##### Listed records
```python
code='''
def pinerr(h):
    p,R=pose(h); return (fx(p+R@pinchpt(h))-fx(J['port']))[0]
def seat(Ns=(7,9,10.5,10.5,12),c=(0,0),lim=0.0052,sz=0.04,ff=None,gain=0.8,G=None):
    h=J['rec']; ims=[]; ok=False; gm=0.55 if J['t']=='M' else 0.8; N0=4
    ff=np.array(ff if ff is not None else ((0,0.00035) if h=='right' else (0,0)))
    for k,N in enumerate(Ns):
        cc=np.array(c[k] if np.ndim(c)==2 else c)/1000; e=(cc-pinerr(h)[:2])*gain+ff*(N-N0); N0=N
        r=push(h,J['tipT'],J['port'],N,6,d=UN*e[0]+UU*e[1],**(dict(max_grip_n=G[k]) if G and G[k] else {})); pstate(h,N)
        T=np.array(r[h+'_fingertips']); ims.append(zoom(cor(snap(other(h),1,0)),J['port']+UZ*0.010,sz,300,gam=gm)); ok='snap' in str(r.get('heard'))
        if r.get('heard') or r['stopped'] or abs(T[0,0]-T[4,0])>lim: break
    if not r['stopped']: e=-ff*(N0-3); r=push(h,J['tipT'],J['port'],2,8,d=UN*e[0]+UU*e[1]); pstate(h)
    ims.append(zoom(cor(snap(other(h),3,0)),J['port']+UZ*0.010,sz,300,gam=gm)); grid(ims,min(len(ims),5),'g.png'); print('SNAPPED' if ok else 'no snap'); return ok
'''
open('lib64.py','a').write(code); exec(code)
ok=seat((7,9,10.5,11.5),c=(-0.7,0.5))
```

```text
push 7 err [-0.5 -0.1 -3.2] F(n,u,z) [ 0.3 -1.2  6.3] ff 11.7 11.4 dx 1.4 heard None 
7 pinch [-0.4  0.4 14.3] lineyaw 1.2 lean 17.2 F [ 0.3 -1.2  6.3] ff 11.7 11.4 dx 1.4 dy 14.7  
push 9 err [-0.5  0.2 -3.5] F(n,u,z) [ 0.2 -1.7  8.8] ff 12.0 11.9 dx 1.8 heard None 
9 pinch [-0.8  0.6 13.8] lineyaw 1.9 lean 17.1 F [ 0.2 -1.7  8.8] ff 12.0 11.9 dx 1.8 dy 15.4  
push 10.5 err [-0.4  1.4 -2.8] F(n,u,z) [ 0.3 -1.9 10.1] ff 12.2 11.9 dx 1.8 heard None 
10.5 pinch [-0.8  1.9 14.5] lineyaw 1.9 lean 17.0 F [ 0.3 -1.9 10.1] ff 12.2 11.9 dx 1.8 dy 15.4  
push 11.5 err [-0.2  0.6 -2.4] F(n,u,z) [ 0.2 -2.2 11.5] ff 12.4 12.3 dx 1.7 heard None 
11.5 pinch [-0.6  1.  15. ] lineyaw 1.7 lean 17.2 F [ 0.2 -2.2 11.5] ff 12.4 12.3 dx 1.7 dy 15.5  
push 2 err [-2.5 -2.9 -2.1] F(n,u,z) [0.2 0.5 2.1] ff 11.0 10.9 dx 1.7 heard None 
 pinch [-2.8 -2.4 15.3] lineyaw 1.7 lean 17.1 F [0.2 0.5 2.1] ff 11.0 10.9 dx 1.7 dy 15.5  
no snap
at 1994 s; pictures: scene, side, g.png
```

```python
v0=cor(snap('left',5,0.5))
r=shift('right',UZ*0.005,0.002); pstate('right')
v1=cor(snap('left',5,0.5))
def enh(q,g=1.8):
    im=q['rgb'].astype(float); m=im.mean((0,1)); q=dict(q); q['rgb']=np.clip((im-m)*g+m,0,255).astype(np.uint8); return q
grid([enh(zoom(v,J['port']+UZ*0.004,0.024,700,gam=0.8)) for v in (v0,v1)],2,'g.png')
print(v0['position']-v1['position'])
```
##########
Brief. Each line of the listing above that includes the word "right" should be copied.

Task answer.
    ff=np.array(ff if ff is not None else ((0,0.00035) if h=='right' else (0,0)))
r=shift('right',UZ*0.005,0.002); pstate('right')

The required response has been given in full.